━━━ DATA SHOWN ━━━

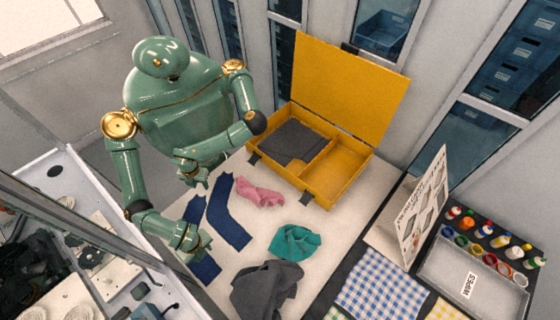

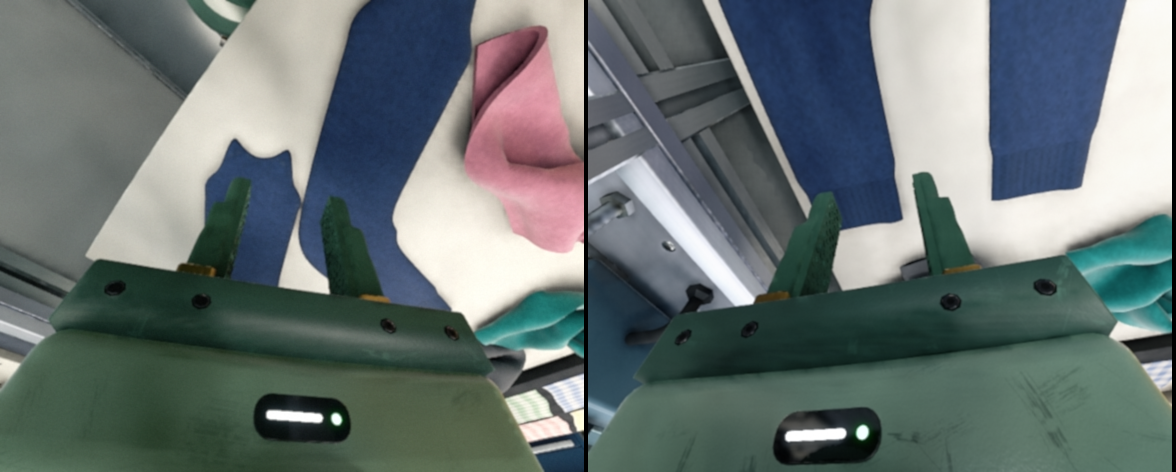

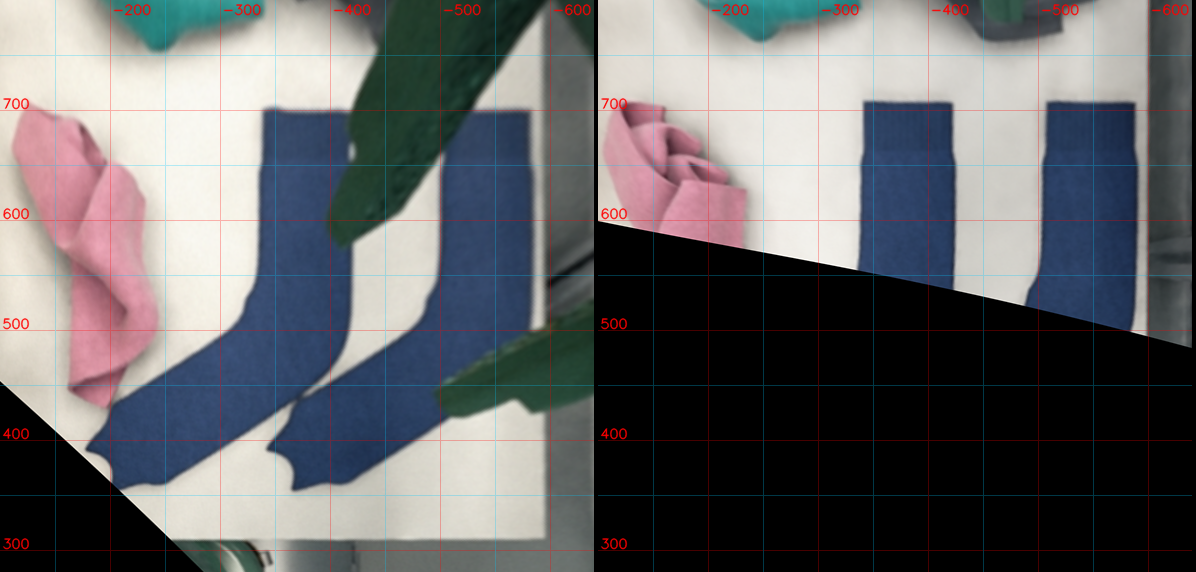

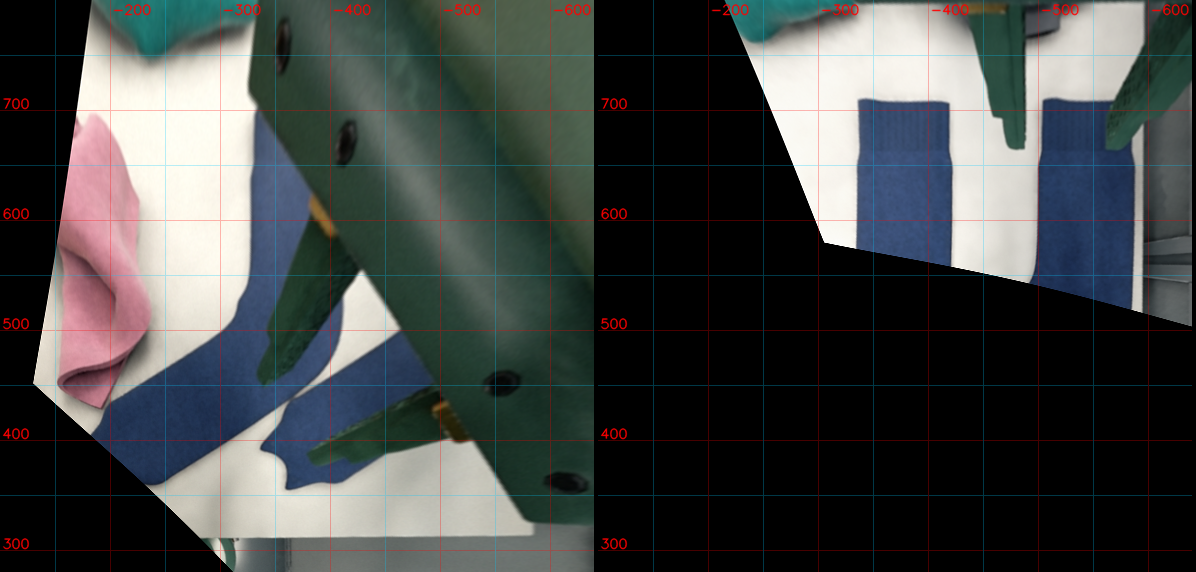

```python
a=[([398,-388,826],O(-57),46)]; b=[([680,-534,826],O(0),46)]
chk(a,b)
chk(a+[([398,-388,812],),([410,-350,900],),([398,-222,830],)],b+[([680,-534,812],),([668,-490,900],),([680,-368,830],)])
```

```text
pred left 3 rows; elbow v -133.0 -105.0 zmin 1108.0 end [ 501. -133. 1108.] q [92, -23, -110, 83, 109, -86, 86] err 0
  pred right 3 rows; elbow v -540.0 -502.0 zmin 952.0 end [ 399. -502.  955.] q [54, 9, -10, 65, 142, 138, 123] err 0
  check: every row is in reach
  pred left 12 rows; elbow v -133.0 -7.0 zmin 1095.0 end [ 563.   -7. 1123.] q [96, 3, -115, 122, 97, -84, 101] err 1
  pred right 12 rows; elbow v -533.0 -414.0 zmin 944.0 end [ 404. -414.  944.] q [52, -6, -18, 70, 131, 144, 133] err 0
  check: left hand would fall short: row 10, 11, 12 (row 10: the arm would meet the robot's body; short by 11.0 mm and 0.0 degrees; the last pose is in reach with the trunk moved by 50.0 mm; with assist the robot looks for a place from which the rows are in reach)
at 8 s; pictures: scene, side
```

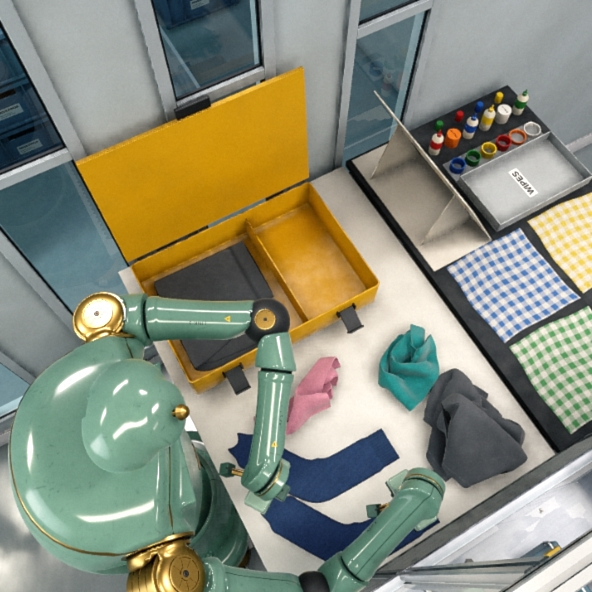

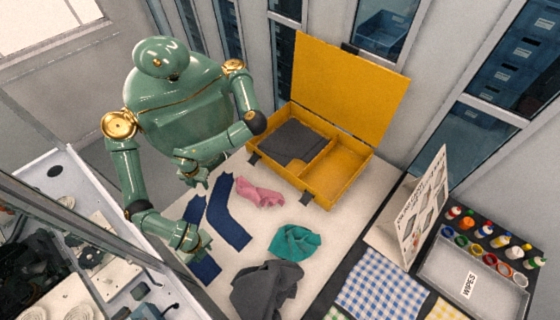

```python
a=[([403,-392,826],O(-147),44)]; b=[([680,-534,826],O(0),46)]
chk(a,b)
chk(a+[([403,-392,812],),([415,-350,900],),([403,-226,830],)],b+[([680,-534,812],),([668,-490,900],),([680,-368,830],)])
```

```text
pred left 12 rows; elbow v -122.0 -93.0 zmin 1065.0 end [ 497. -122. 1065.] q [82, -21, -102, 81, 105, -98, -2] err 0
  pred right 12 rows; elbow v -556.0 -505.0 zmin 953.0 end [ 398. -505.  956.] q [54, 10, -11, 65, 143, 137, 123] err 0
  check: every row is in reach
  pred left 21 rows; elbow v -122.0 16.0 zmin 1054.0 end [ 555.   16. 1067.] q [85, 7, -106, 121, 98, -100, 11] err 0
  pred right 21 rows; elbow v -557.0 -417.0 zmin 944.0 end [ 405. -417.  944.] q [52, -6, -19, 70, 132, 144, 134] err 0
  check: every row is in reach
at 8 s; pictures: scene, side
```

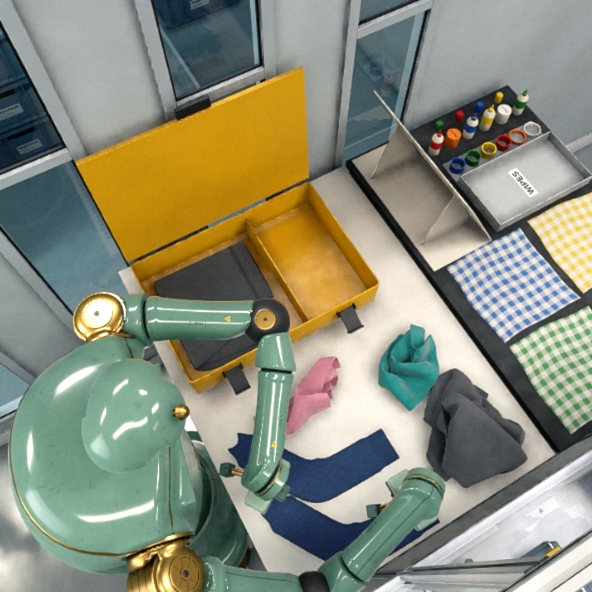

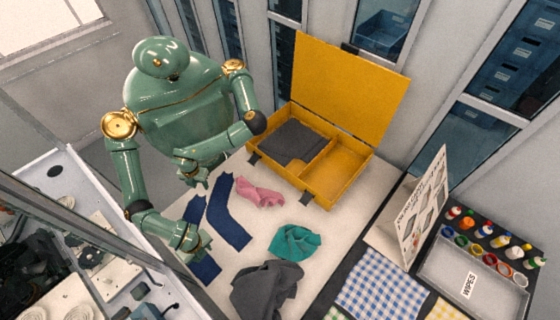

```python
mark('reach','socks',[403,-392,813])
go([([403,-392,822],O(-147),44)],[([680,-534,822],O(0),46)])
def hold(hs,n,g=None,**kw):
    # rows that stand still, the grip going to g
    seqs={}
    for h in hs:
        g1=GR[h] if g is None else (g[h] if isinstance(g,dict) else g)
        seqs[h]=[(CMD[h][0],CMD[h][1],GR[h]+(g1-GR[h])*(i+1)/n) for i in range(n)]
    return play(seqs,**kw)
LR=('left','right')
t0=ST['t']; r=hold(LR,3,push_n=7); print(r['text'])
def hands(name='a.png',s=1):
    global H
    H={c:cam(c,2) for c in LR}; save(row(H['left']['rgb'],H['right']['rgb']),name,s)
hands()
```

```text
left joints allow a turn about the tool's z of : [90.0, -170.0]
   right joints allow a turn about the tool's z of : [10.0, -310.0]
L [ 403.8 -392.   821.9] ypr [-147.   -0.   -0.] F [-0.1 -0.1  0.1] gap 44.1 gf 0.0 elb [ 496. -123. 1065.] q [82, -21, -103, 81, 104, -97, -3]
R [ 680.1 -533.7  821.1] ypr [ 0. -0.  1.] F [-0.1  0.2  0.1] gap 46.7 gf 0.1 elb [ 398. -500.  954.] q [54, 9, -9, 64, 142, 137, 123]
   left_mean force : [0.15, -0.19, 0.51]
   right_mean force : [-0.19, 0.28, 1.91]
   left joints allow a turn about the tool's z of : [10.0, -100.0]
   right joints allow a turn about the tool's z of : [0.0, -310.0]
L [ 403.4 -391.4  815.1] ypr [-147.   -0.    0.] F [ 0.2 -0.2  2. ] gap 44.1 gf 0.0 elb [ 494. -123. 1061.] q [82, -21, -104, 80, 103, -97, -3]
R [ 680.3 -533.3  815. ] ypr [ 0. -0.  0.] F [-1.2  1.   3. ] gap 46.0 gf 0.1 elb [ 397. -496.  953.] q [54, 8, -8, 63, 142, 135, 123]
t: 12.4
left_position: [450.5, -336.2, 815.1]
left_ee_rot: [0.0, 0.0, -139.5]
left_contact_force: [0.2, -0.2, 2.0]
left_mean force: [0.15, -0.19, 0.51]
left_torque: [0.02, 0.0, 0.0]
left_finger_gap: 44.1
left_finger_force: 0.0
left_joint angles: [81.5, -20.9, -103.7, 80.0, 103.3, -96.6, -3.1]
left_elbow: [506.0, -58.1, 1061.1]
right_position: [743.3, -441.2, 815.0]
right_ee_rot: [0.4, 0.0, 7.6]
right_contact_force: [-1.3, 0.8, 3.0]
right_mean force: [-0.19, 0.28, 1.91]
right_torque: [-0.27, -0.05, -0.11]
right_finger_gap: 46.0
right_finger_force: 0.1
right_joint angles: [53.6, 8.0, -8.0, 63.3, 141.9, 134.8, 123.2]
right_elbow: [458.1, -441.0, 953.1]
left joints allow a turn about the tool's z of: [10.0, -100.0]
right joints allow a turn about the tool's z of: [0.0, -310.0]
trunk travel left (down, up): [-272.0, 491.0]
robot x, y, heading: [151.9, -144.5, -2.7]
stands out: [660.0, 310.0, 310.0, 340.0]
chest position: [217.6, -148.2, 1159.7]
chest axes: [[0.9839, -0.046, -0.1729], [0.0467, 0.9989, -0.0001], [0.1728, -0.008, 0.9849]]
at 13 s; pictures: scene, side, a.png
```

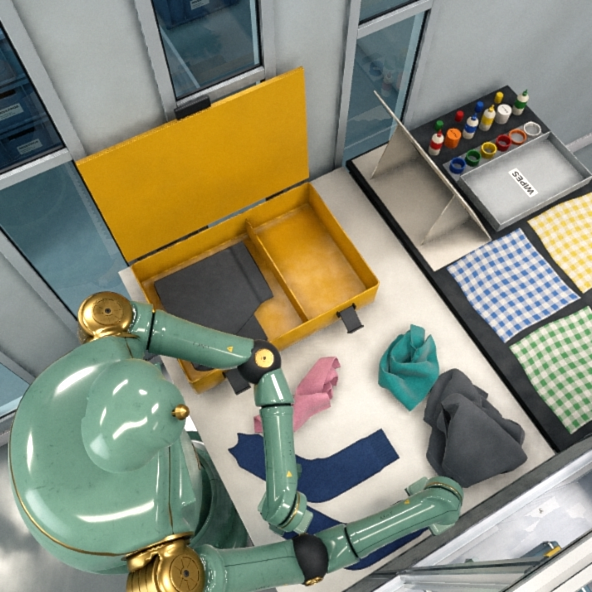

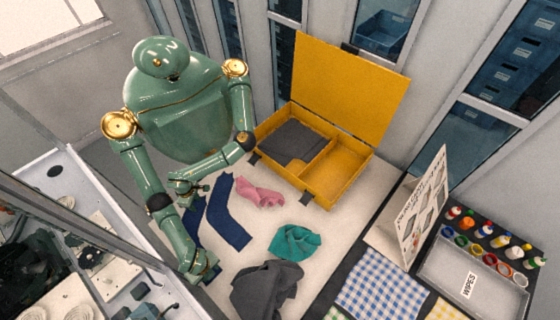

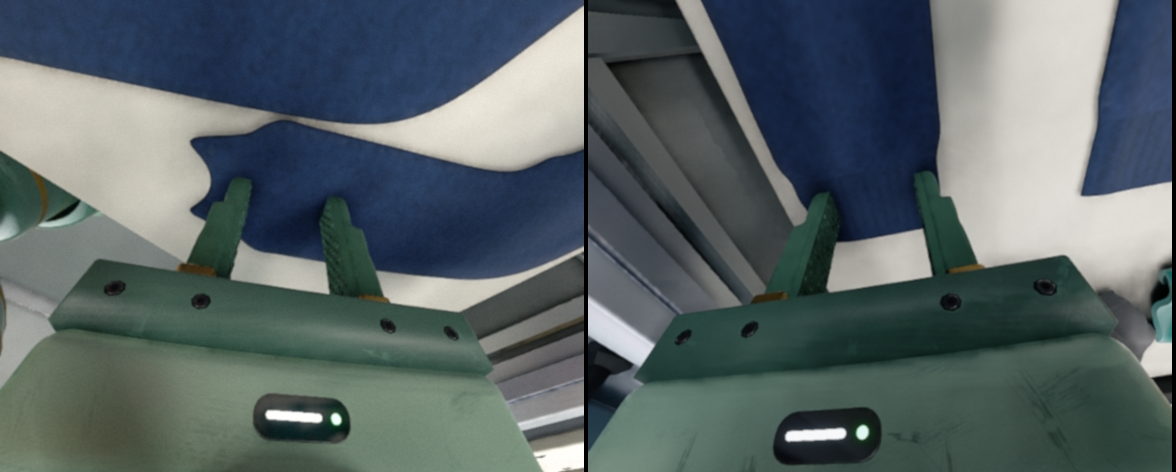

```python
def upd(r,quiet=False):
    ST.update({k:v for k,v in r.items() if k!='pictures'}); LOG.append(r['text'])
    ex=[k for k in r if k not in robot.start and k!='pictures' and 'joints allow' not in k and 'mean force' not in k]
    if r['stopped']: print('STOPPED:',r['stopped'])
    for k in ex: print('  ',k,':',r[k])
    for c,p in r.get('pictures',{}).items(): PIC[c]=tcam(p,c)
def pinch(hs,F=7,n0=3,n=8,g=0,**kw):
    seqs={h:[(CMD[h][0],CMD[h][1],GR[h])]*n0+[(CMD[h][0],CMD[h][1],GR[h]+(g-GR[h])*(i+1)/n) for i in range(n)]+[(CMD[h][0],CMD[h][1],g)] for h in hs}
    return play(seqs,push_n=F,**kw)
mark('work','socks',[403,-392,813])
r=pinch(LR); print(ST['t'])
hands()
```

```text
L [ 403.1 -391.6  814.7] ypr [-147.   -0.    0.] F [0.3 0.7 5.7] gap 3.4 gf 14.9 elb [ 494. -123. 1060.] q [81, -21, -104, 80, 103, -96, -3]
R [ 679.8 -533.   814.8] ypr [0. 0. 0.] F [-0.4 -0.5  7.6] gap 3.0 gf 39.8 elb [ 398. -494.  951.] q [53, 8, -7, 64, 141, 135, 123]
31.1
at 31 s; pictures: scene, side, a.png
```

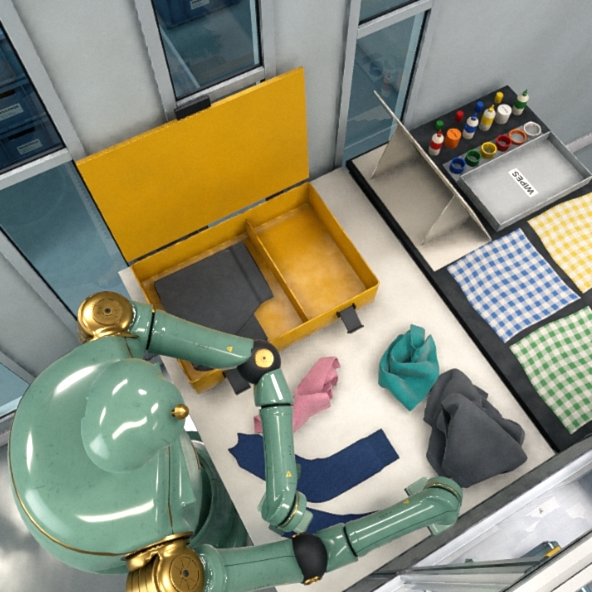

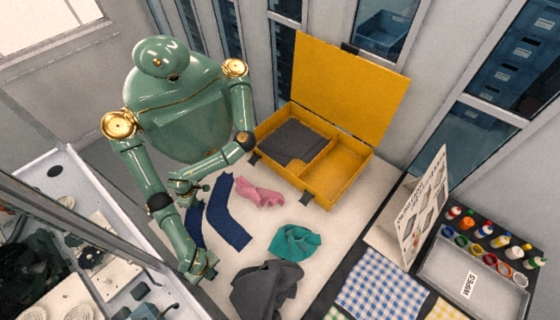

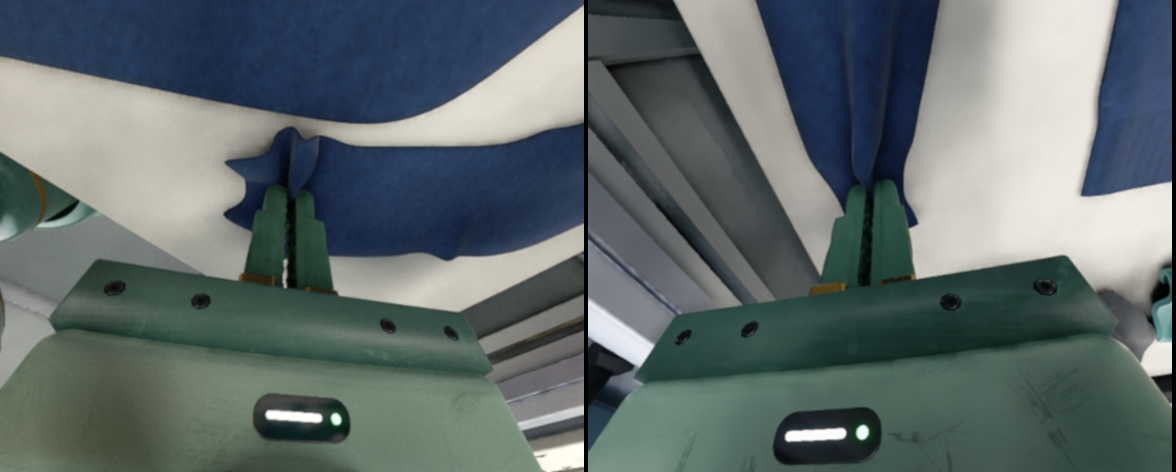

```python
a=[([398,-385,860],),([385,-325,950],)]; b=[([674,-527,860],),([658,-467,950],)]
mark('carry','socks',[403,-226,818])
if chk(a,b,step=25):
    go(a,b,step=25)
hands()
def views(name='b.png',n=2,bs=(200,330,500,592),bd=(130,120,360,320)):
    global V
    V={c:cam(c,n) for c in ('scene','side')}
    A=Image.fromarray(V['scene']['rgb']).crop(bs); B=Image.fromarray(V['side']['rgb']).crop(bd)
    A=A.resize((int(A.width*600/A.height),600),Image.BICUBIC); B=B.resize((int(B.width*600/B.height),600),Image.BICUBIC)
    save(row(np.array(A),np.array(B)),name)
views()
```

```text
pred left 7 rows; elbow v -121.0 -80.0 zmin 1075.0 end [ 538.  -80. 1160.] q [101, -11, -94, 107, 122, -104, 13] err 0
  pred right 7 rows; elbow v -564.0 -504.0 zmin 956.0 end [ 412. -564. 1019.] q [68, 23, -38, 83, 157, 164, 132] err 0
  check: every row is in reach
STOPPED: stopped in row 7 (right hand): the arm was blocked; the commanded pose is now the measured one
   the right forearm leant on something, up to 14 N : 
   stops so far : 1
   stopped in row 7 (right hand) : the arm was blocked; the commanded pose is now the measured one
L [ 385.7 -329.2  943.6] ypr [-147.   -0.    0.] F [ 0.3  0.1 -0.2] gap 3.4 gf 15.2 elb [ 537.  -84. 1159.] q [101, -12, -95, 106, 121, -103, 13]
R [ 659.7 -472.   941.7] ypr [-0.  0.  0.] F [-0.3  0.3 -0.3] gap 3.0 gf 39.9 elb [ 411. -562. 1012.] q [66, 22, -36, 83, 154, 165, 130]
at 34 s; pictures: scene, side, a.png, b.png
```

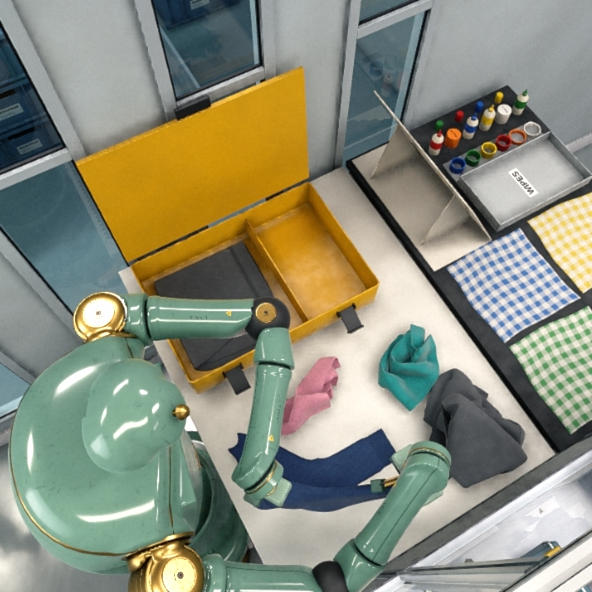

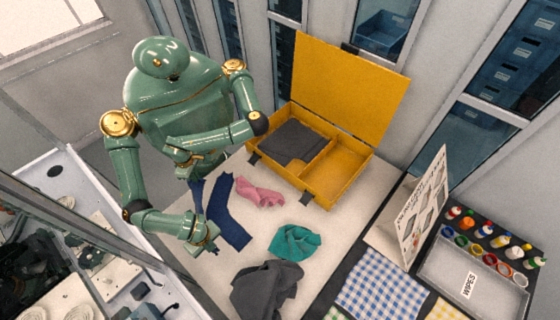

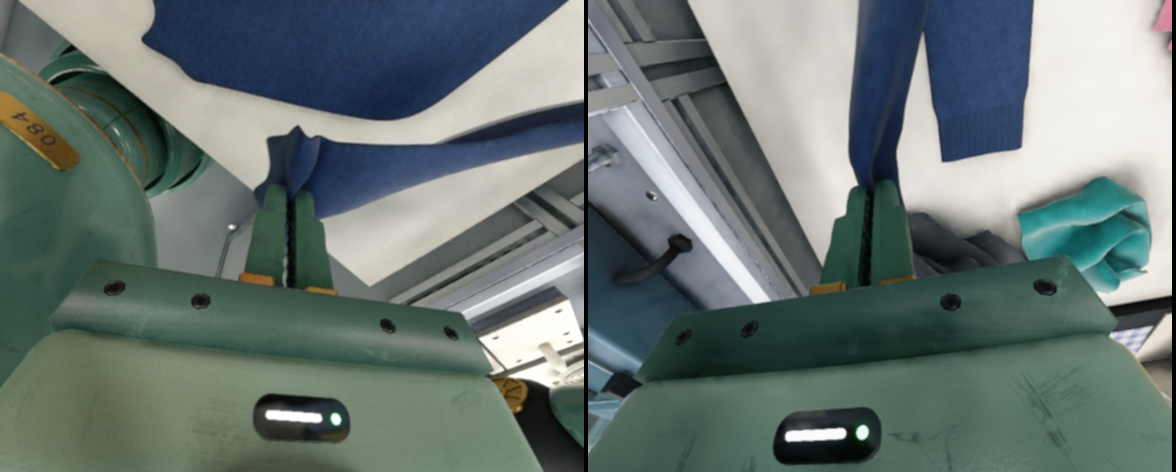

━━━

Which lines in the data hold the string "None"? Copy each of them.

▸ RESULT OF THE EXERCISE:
def hold(hs,n,g=None,**kw):
        g1=GR[h] if g is None else (g[h] if isinstance(g,dict) else g)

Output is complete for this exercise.